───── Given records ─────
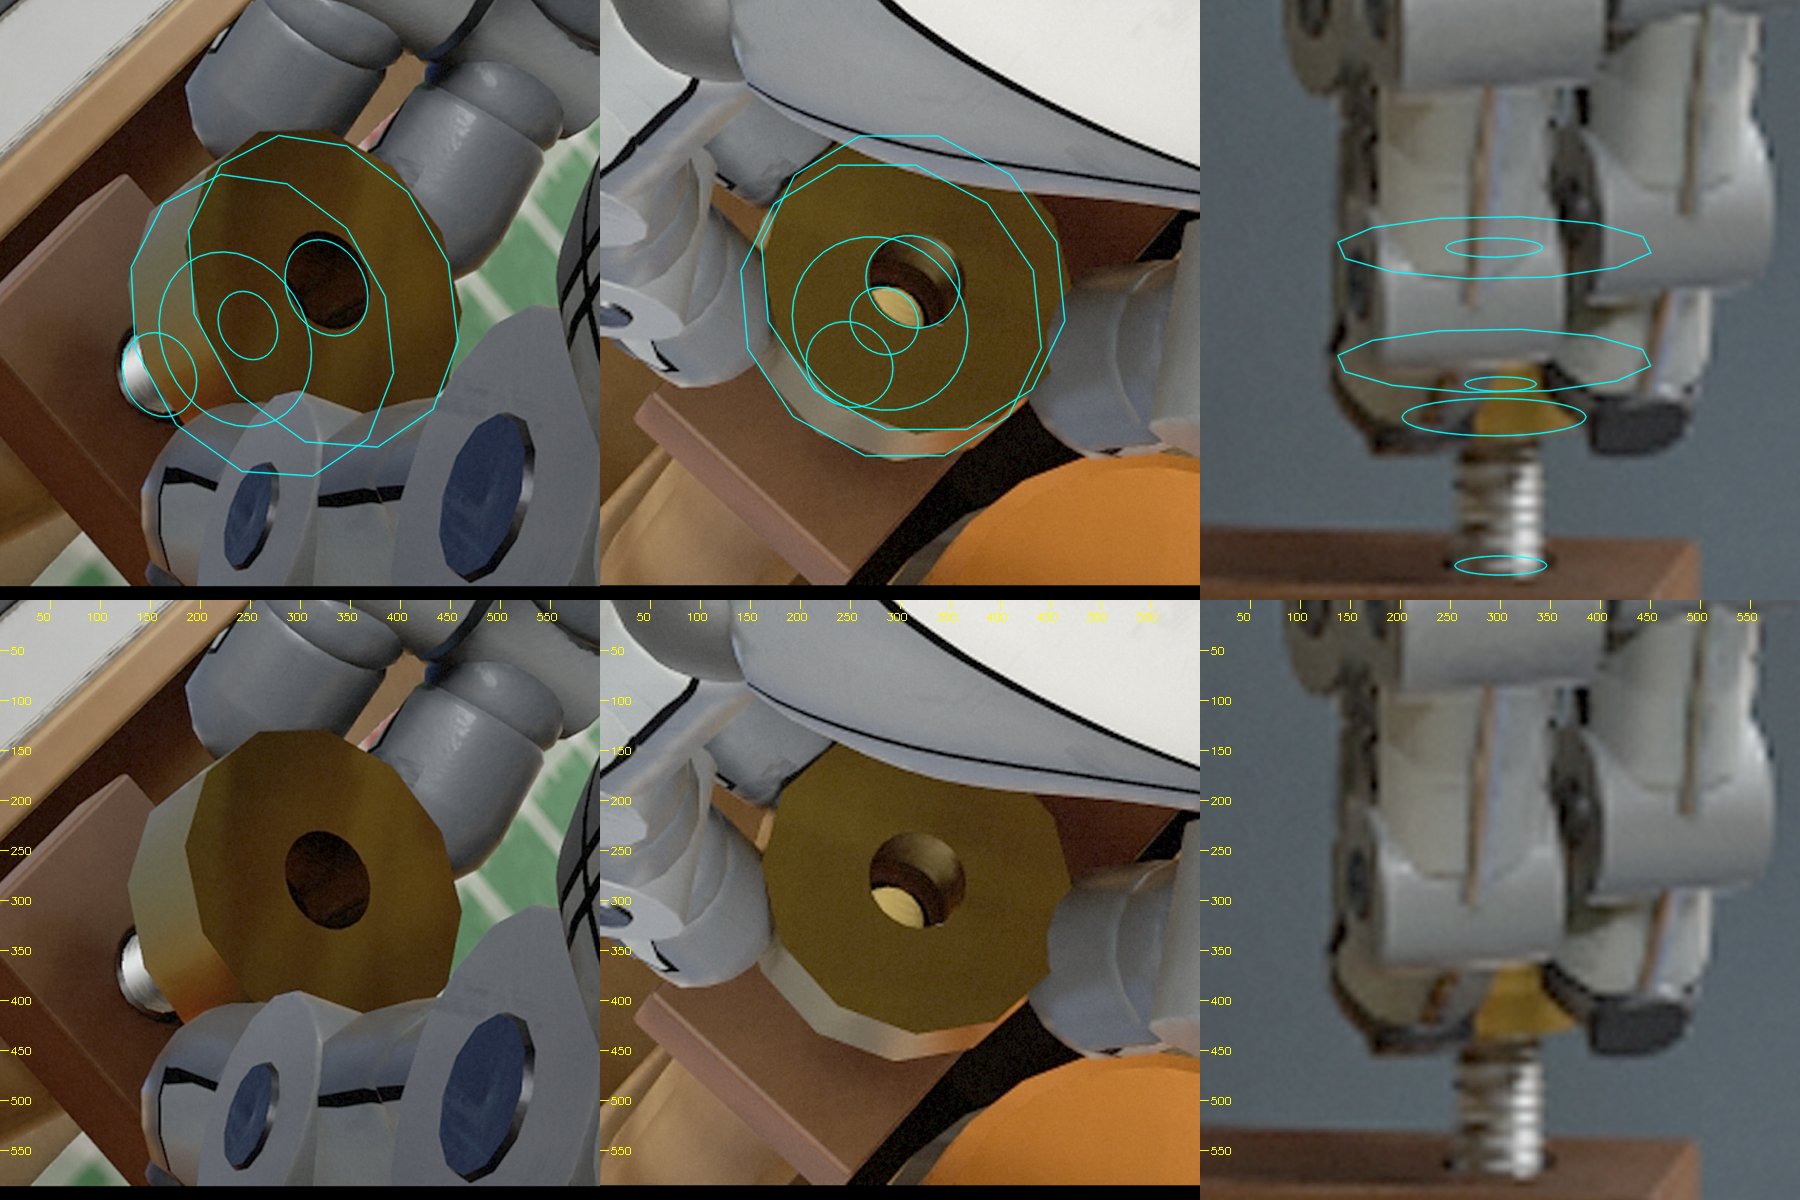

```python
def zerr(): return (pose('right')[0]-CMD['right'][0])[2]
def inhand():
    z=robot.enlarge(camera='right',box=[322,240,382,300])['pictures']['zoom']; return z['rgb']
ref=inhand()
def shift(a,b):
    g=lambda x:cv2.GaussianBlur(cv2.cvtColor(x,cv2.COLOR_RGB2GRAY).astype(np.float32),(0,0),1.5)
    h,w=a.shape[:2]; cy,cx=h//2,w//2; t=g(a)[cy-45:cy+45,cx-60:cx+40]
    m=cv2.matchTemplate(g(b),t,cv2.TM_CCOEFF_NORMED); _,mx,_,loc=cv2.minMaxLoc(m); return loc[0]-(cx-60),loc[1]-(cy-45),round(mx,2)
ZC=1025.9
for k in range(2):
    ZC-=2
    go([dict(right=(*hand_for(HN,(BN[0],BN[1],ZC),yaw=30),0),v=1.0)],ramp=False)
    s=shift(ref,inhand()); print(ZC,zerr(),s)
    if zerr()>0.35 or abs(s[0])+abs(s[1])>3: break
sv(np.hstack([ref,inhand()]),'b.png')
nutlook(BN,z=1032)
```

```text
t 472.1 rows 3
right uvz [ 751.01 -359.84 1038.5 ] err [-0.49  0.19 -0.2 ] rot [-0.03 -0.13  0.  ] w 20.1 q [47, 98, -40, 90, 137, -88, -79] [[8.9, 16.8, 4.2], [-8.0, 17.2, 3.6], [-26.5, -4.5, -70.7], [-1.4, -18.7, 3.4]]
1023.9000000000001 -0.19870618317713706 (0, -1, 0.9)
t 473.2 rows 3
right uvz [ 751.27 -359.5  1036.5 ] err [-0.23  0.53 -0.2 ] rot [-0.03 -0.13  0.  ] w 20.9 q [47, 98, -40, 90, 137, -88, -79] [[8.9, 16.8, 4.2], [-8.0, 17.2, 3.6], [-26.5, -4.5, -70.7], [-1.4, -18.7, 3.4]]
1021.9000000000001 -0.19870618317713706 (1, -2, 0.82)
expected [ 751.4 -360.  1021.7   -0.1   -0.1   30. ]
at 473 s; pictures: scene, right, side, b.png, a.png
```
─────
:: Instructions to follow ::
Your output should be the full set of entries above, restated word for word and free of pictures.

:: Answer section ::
```python
def zerr(): return (pose('right')[0]-CMD['right'][0])[2]
def inhand():
    z=robot.enlarge(camera='right',box=[322,240,382,300])['pictures']['zoom']; return z['rgb']
ref=inhand()
def shift(a,b):
    g=lambda x:cv2.GaussianBlur(cv2.cvtColor(x,cv2.COLOR_RGB2GRAY).astype(np.float32),(0,0),1.5)
    h,w=a.shape[:2]; cy,cx=h//2,w//2; t=g(a)[cy-45:cy+45,cx-60:cx+40]
    m=cv2.matchTemplate(g(b),t,cv2.TM_CCOEFF_NORMED); _,mx,_,loc=cv2.minMaxLoc(m); return loc[0]-(cx-60),loc[1]-(cy-45),round(mx,2)
ZC=1025.9
for k in range(2):
    ZC-=2
    go([dict(right=(*hand_for(HN,(BN[0],BN[1],ZC),yaw=30),0),v=1.0)],ramp=False)
    s=shift(ref,inhand()); print(ZC,zerr(),s)
    if zerr()>0.35 or abs(s[0])+abs(s[1])>3: break
sv(np.hstack([ref,inhand()]),'b.png')
nutlook(BN,z=1032)
```

```text
t 472.1 rows 3
right uvz [ 751.01 -359.84 1038.5 ] err [-0.49  0.19 -0.2 ] rot [-0.03 -0.13  0.  ] w 20.1 q [47, 98, -40, 90, 137, -88, -79] [[8.9, 16.8, 4.2], [-8.0, 17.2, 3.6], [-26.5, -4.5, -70.7], [-1.4, -18.7, 3.4]]
1023.9000000000001 -0.19870618317713706 (0, -1, 0.9)
t 473.2 rows 3
right uvz [ 751.27 -359.5  1036.5 ] err [-0.23  0.53 -0.2 ] rot [-0.03 -0.13  0.  ] w 20.9 q [47, 98, -40, 90, 137, -88, -79] [[8.9, 16.8, 4.2], [-8.0, 17.2, 3.6], [-26.5, -4.5, -70.7], [-1.4, -18.7, 3.4]]
1021.9000000000001 -0.19870618317713706 (1, -2, 0.82)
expected [ 751.4 -360.  1021.7   -0.1   -0.1   30. ]
at 473 s; pictures: scene, right, side, b.png, a.png
```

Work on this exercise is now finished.